На человеческом языке это означало, что главой государства Горбачёвым объявлена амнистия к годовщине 70-летия Великой Октябрьской революции. Через день принесли газеты с Указом. Амнистия в жизни зека событие волнующее. Но, обычно попадают под раздачу немногие: ветераны, старики, малолетки и беременные женщины по лёгким статьям. Я помню амнистию по случаю смерти Леонида Ильича, и что? Получил на всю катушку с довеском! Но тут случай был особый!
Смысл эпохального указа от 18.06.1987 г. состоял в следующем.

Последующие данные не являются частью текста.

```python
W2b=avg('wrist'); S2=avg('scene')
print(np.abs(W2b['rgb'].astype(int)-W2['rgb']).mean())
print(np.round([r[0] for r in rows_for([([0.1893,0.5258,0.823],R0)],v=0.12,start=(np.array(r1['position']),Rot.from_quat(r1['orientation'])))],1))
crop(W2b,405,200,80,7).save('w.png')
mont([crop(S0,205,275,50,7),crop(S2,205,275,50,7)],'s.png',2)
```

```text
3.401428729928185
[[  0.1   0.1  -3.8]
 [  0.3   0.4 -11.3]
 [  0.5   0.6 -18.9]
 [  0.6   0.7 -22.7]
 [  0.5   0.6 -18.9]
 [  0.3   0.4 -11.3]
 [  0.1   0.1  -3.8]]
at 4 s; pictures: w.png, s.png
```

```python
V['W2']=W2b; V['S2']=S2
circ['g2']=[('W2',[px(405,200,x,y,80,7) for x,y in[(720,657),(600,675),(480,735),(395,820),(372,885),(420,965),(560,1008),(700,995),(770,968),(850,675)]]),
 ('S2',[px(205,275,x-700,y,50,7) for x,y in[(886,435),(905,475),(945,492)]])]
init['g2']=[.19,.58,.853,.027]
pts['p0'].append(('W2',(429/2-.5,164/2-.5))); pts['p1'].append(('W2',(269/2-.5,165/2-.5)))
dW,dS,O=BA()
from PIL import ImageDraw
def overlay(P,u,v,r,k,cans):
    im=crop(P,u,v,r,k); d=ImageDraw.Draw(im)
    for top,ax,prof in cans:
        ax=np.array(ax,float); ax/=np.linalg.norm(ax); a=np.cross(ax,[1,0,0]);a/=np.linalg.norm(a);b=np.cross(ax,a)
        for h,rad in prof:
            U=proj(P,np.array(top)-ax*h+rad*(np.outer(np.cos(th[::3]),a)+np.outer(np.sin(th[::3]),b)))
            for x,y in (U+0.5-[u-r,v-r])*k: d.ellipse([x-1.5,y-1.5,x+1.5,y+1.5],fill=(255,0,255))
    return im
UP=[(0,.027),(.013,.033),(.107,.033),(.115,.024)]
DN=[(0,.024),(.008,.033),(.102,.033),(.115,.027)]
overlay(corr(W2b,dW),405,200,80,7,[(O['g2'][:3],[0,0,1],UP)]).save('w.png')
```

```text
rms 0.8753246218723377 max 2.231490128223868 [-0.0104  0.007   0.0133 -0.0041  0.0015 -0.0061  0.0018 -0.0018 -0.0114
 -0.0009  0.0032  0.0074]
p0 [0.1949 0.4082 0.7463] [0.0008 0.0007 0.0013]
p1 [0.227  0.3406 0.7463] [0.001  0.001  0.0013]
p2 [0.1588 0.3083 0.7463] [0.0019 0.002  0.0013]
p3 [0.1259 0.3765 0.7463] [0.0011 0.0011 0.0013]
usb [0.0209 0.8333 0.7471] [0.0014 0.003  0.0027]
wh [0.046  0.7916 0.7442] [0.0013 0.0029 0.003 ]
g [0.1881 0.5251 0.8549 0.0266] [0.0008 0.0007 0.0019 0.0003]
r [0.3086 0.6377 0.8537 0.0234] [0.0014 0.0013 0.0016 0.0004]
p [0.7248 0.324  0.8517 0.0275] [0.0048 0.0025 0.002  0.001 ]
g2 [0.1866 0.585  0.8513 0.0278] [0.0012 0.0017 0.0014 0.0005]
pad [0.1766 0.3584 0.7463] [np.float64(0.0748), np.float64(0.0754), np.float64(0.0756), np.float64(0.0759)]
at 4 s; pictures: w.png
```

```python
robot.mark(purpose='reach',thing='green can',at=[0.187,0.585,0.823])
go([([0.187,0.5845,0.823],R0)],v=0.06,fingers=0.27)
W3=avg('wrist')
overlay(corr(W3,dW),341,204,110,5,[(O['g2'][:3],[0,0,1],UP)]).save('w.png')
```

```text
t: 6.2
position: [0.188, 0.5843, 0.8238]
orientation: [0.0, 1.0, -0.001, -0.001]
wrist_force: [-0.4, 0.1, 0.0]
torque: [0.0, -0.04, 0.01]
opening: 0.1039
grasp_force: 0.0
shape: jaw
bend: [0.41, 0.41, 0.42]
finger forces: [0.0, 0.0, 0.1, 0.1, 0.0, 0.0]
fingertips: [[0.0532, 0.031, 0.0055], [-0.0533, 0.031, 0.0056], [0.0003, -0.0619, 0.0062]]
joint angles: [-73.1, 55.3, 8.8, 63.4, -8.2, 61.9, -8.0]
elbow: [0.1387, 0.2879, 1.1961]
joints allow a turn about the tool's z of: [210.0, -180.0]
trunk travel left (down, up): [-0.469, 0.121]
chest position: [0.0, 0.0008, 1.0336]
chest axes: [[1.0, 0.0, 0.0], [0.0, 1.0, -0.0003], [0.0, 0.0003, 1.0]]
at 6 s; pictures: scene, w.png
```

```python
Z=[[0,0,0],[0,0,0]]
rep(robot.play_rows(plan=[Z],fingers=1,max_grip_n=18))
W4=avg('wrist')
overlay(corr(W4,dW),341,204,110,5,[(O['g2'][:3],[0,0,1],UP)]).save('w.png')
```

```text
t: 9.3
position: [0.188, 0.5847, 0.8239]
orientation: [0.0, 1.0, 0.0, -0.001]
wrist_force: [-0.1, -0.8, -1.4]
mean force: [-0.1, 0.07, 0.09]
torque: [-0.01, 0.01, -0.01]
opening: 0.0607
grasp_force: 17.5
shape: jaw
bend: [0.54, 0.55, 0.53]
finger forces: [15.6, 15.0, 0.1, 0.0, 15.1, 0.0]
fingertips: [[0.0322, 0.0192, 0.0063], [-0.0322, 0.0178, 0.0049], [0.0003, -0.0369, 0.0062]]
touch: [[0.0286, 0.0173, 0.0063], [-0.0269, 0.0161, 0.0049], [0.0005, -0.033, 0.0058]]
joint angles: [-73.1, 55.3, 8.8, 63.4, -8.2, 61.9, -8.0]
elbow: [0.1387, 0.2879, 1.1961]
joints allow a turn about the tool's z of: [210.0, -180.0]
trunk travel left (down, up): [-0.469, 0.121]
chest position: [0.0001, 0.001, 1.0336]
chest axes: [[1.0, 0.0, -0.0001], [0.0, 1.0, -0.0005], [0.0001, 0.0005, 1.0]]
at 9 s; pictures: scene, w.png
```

Если отсидел треть срока по приговору, если не имеешь нарушений и участвуешь в общественной жизни, как говорится, твердо встал на путь исправления, тогда тебе половинят оставшийся срок. То есть, сокращают дальнейшее наказание вдвое! Я попадал под указ! Вооружившись карандашом и бумагой, стал вычислять, что мне светит. Ошеломляюще: больше трех лет! Извечная зековская привычка «нарезать круги» с заложенными за спину руками, — это про меня. Я бесконечно долго бороздил больничный коридор, наматывая километры и лихорадочно обдумывая будущую жизнь. Но ещё предстоит вернуться на зону, писать заявление, снимать взыскание и надеяться на милость властей — не ровён час, администрация учреждения завернёт, не пропустит. Я с нетерпением ждал выписки. Славу Богу, ничего серьёзного со здоровьем! Спустя месяц я, наконец, возвратился в Форносово.